Hardin also said baseball investigator George Mitchell and a congressional panel that examined the use of performance enhancing drugs are refusing to turn over material for the criminal case. He said the Mitchell team was claiming attorney-client and attorney work-product privileges and the committee was arguing that turning the material over would violate the separation of powers between the legislative and judicial branches. Hardin indicated he will seek a subpoena for the contested material, particularly any interviews with Clemens' accusers.

U.S. District Judge Reggie Walton set a March 14 hearing on the matter and said he expected the Mitchell team and the committee would try to fight a subpoena. He said that battle could end up in appeals court, but he hoped it wouldn't delay the trial further.

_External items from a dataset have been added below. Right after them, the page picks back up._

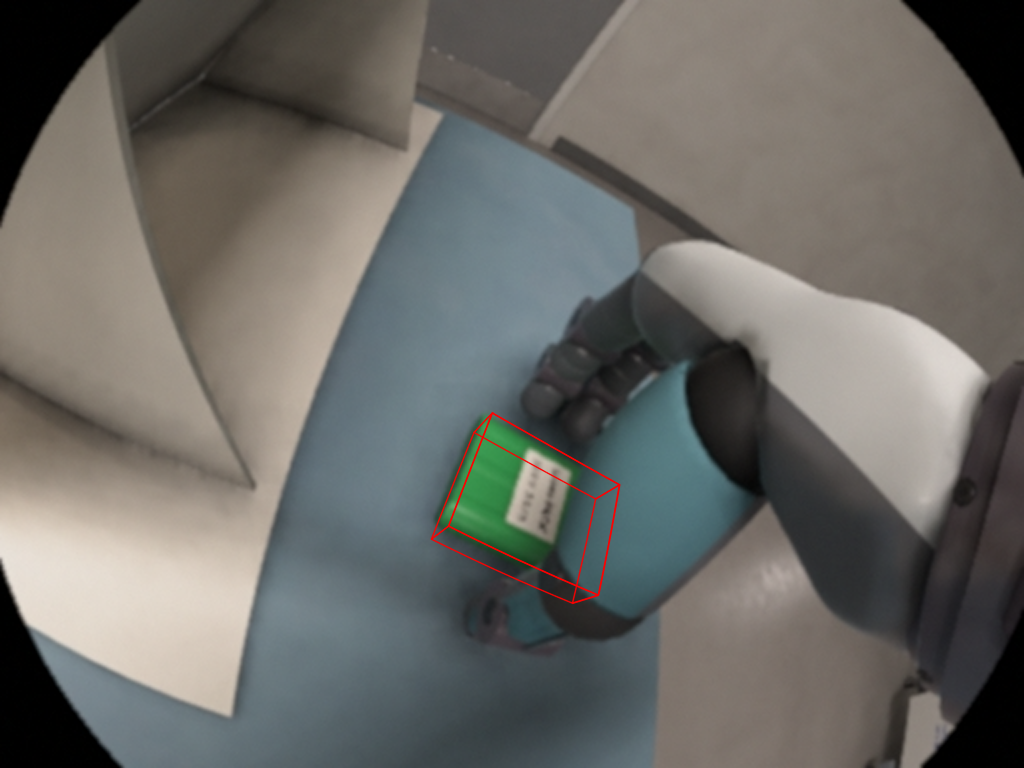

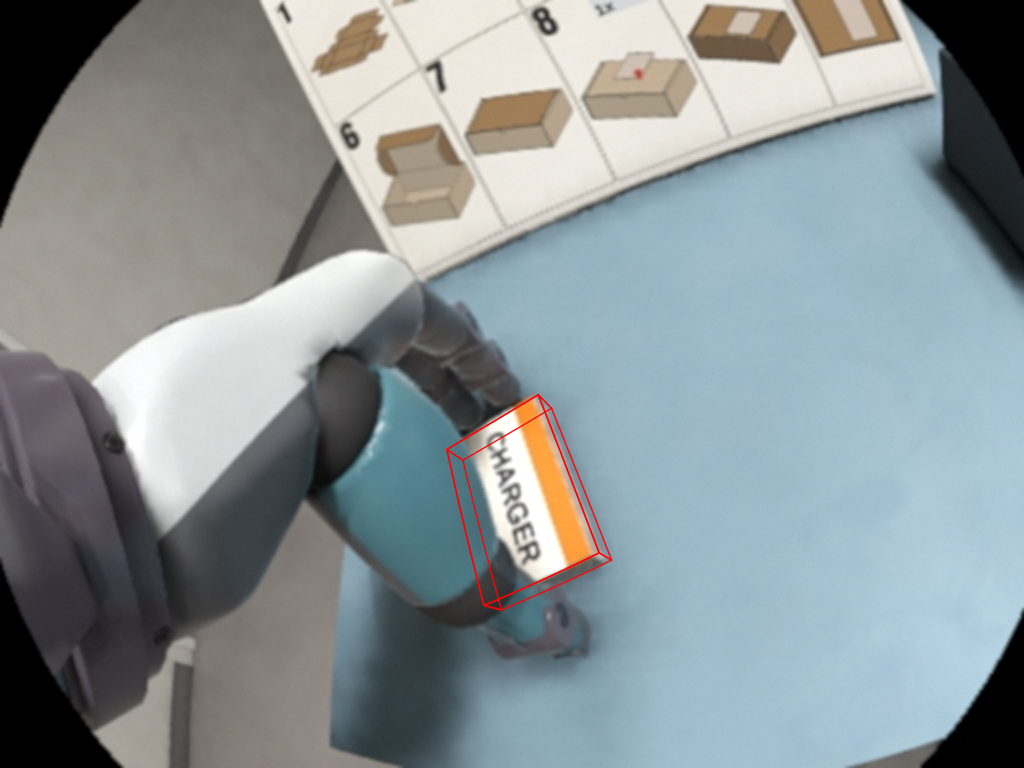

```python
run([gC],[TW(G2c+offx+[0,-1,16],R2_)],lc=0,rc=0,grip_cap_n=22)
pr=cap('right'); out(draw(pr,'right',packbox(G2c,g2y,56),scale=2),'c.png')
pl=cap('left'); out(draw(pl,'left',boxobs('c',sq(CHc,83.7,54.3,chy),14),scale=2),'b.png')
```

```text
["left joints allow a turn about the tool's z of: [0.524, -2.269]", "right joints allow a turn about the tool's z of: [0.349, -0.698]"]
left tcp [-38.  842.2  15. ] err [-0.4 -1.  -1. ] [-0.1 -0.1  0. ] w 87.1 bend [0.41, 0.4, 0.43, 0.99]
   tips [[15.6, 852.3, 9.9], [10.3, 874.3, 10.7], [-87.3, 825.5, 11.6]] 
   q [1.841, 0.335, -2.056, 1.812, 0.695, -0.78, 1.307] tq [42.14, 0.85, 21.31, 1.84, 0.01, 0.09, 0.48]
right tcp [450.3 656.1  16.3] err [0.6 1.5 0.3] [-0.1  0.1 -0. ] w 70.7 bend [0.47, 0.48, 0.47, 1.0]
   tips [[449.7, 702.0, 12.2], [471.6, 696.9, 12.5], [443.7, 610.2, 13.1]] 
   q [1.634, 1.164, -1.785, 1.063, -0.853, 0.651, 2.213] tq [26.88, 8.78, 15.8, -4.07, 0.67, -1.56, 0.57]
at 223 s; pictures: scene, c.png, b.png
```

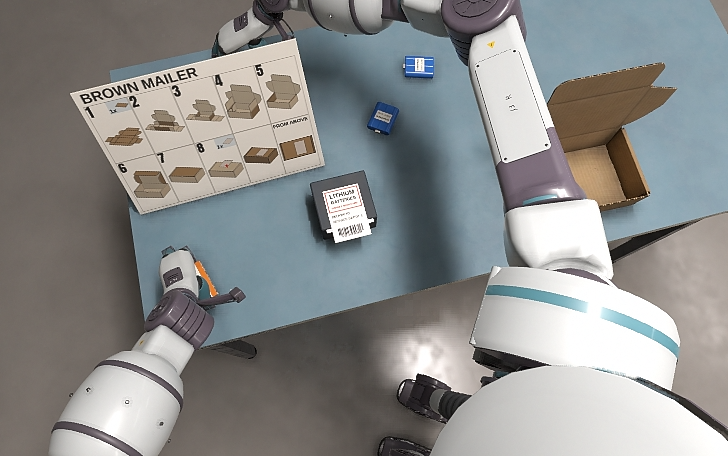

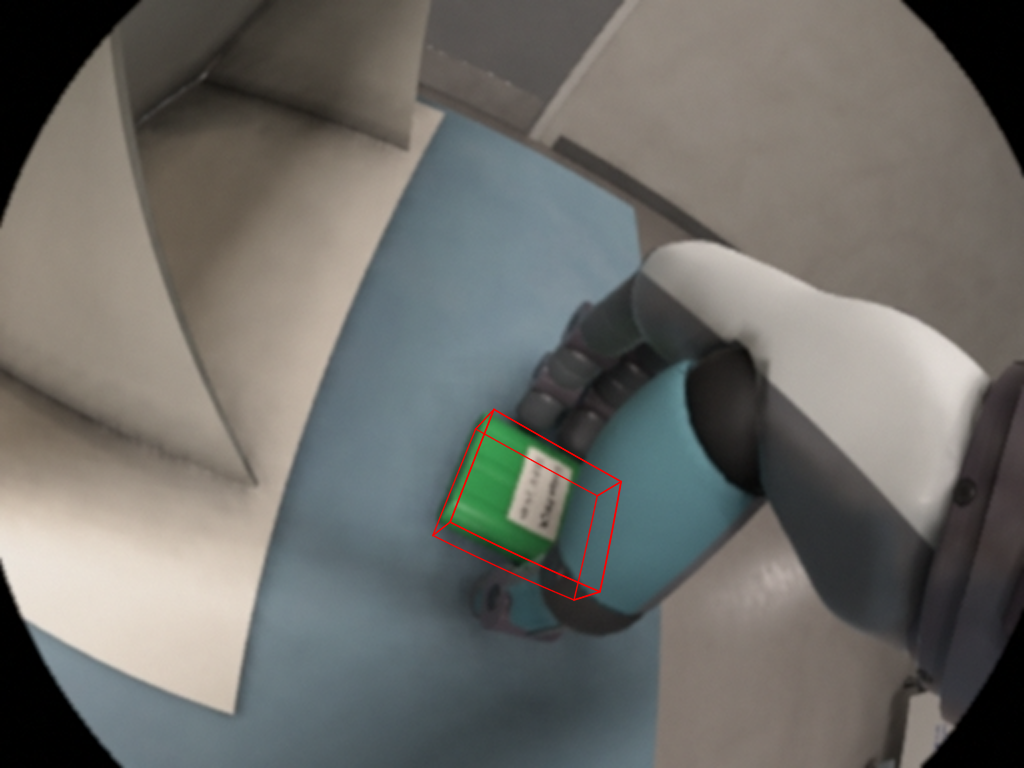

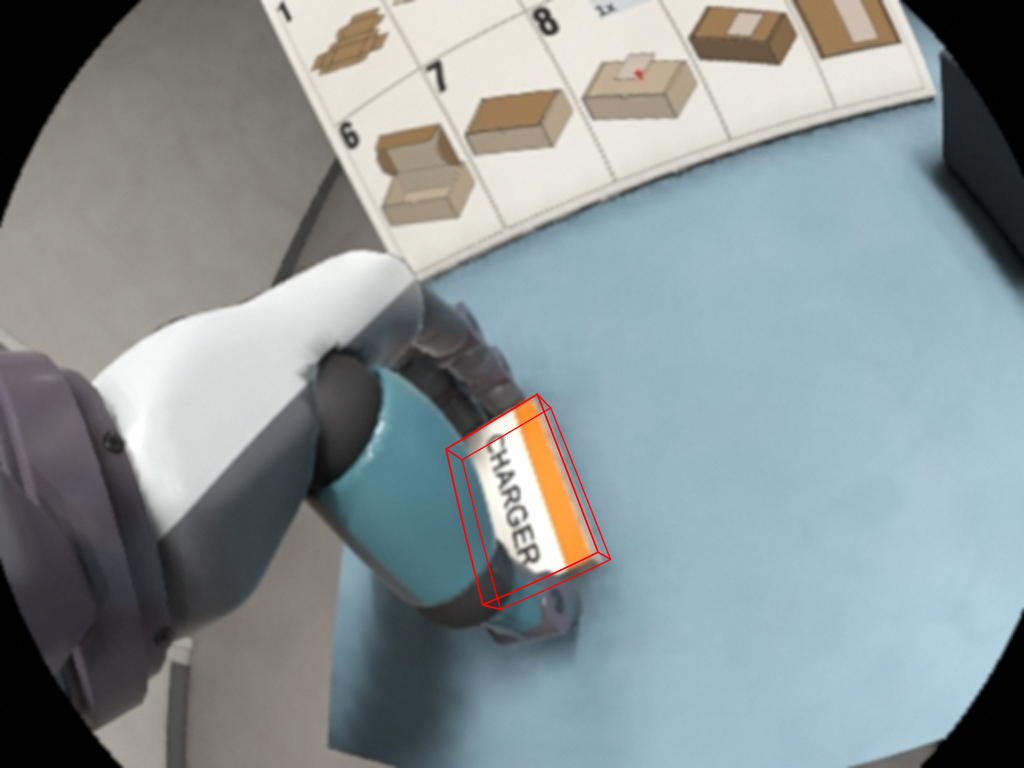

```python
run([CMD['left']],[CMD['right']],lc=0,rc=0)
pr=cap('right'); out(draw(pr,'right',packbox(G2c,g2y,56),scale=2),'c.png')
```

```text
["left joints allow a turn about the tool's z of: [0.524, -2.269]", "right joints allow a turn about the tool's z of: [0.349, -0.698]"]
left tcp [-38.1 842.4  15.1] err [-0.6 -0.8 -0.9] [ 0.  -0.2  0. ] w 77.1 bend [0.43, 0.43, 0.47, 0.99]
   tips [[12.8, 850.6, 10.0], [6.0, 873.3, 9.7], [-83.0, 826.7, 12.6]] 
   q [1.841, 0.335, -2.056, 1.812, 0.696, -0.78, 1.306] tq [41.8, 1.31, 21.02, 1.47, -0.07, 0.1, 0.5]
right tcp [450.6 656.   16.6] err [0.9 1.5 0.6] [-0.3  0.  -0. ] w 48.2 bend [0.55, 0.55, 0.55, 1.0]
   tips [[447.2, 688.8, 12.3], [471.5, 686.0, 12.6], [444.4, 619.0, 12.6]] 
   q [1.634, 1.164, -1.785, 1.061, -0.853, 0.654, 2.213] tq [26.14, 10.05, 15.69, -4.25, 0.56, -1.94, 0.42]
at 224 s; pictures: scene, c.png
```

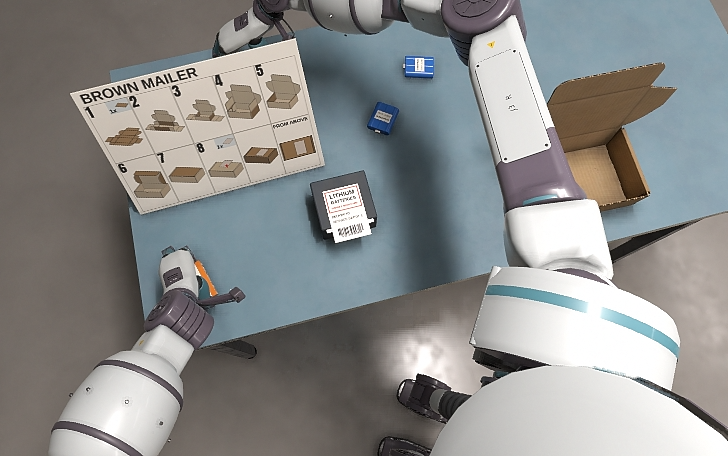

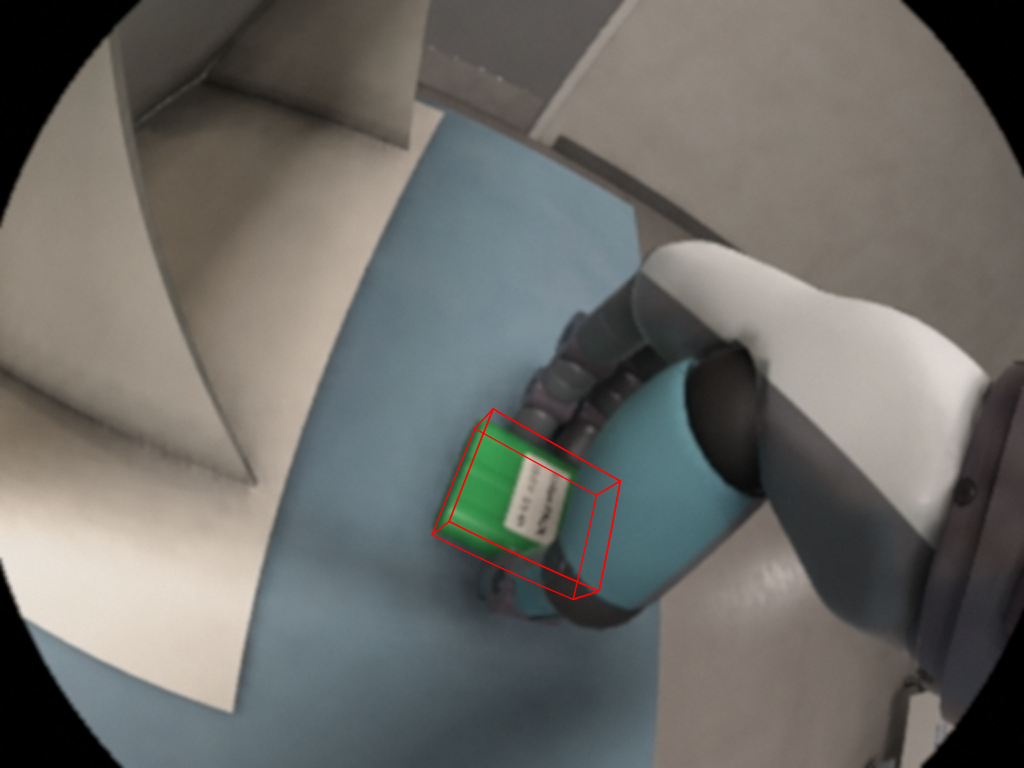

Clemens, wearing a dark pinstripe suit, dark shirt and silver paisley tie, did not comment, but sat taking notes during the half-hour hearing. As he left the courthouse escorted by federal marshals, he smiled broadly and said he felt "wonderful."

Clemens pleaded not guilty on Aug. 30 and has long fought any suggestion that he cheated during a 23-season career that ended with 354 wins, 4,672 strikeouts and seven Cy Young awards.

If convicted of six counts — three of making false statements, two of perjury and one of obstruction of Congress — Clemens could face up to 30 years in prison and a $1.5 million fine, although 15 to 21 months is the more likely sentence under federal guidelines.

The charges stem from testimony he gave to Congress in 2008. He went before a House committee to clear his name after becoming a prominent figure in the Mitchell Report, which came out a year earlier with an unflinching account of baseball's drug crisis.

Back then, Clemens testified: "Let me be clear. I have never taken steroids or HGH," human growth hormone.

Clemens' former trainer Brian McNamee said the pitcher did use steroids and HGH. Former teammate Andy Pettitte also told congressional investigators that Clemens told him he had used HGH — a conversation Clemens said Pettitte "misremembers."

Clemens was originally scheduled to go on trial in April. Hardin requested the trial be moved to September, saying they need to review statements from somewhere between 80 and 90 law enforcement officials who have written about the case.

"We're reviewing the materials of a 2½-year investigation," Hardin said.

Prosecutor Steve Durham said he didn't object to a delay, but requested that it only be until June. He said the bulk of evidence has already been turned over to the defense team, with "a few items going out the door in the next day or two." Hardin agreed that prosecutors had been "very forthcoming."

Walton told the Clemens team the best he could do was to begin jury selection on July 6 because of other matters on his schedule. The attorneys estimated that they would need about six weeks for the trial.